Silence was not an option for Jones. He chose to leave rather to remain quiet. Now, although he may not have a university position or platform, he does have a new book, and a lot of knowledge to share. “The Swine Republic” from Ice Cube Press collects Jones’ best blog posts and some new material to lay out a thorough explanation of how Iowa sacrificed its water at the altar of unregulated agriculture. Released in May, it’s already in its third printing.
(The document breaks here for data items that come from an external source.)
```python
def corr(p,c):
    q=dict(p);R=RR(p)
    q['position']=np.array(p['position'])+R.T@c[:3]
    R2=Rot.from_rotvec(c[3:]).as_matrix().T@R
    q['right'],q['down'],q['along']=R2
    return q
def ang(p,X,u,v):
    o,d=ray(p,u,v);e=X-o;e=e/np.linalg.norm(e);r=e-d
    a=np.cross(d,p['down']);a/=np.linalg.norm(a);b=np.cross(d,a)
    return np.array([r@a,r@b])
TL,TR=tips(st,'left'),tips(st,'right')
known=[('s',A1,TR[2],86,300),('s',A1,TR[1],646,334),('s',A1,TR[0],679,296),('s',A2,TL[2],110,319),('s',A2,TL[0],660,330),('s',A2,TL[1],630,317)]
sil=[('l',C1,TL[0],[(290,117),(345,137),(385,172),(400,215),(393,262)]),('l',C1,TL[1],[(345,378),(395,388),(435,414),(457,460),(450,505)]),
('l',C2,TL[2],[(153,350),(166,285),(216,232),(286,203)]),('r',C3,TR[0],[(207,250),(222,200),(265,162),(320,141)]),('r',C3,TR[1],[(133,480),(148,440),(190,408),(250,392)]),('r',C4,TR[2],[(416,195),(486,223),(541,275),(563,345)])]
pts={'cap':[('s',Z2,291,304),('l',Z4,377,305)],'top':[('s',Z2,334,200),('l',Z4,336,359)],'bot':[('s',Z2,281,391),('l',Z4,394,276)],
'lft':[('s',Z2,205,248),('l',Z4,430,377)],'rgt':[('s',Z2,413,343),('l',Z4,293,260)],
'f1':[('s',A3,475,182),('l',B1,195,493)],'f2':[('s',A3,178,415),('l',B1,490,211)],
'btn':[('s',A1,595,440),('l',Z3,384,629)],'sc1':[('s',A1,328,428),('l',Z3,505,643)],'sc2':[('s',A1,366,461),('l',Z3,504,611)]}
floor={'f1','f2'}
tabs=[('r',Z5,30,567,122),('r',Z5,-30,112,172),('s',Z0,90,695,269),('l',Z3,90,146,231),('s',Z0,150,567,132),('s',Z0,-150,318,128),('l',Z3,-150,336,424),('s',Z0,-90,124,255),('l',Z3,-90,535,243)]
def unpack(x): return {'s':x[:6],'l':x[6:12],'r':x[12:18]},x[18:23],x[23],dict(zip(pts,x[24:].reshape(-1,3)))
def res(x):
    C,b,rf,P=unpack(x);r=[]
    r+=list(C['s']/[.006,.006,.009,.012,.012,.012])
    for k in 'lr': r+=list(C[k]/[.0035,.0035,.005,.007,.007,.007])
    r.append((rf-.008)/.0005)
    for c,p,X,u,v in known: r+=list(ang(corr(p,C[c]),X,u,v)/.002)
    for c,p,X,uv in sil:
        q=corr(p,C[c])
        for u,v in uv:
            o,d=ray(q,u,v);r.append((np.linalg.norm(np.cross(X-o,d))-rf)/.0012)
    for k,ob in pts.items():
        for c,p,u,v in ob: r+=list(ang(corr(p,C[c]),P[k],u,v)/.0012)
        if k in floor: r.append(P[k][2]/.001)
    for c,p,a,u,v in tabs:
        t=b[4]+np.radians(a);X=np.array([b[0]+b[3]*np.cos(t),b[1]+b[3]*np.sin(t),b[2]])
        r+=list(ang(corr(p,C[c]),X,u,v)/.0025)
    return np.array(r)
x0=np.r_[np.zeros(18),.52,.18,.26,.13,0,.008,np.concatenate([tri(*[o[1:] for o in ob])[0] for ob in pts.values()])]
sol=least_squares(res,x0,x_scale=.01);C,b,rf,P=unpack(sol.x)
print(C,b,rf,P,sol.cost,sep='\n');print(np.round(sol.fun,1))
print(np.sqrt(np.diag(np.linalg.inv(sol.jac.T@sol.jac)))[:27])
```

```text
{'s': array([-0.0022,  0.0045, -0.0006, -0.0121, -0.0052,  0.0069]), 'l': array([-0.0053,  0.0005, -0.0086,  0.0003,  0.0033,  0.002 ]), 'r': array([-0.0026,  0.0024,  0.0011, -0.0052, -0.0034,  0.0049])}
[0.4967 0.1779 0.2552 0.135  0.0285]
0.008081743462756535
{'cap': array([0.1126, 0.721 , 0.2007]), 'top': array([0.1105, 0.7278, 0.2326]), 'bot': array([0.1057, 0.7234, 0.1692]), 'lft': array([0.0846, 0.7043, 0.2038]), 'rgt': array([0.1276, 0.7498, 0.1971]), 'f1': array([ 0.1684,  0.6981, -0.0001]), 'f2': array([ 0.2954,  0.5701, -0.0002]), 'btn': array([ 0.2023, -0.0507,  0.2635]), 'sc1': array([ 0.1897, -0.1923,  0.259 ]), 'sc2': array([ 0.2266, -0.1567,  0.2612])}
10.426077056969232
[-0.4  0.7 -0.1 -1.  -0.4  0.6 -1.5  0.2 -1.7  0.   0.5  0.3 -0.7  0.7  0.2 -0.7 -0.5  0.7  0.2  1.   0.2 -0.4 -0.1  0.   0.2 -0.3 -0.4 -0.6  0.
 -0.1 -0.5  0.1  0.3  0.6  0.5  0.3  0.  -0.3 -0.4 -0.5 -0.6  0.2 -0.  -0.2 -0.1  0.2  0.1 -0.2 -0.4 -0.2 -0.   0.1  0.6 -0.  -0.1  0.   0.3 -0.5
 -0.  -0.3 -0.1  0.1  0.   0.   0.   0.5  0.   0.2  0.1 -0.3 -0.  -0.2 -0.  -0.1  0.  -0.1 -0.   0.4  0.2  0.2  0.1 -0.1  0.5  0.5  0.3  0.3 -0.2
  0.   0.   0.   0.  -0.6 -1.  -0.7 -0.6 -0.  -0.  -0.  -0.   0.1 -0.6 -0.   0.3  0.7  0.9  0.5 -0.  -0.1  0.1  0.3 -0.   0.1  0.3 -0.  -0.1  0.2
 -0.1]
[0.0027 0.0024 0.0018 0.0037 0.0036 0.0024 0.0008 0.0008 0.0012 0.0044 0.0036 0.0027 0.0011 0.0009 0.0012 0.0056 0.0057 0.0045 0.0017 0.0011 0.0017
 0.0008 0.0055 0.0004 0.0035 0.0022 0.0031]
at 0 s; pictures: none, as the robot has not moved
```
Since his departure, the lawmakers who pushed him out have worked to defund the stream sensor network, seeking to take the real-time website offline and leave Iowans less informed about the condition of their lakes and rivers. Meanwhile, Jones has been speaking at bookstores, conservation groups, and elsewhere, telling anyone who will listen about the damage being done by industrial agriculture.

Water woes

There are about 8,000 concentrated animal feeding operations in Iowa, home to 80 million laying chickens, five million turkeys, four million broiler chickens, four million beef cattle, 220,000 dairy cows — and 24 million hogs, three times as many as in Minnesota, the next state on the list.

The numbers of hogs have nearly doubled in the past 20 years, while the number of hog farmers has decreased by about 90 percent. As the industry has grown, it has put more hogs in smaller areas, and profits have gone to fewer people.

Those trends explain the state’s water pollution problems better than anything. All those animals have to eat, so 85 percent of the state’s land is planted with crops, mostly corn and soybeans. Those plants present problems with runoff and nutrient pollution, as they are hungry for nutrients during their relatively short annual growing season.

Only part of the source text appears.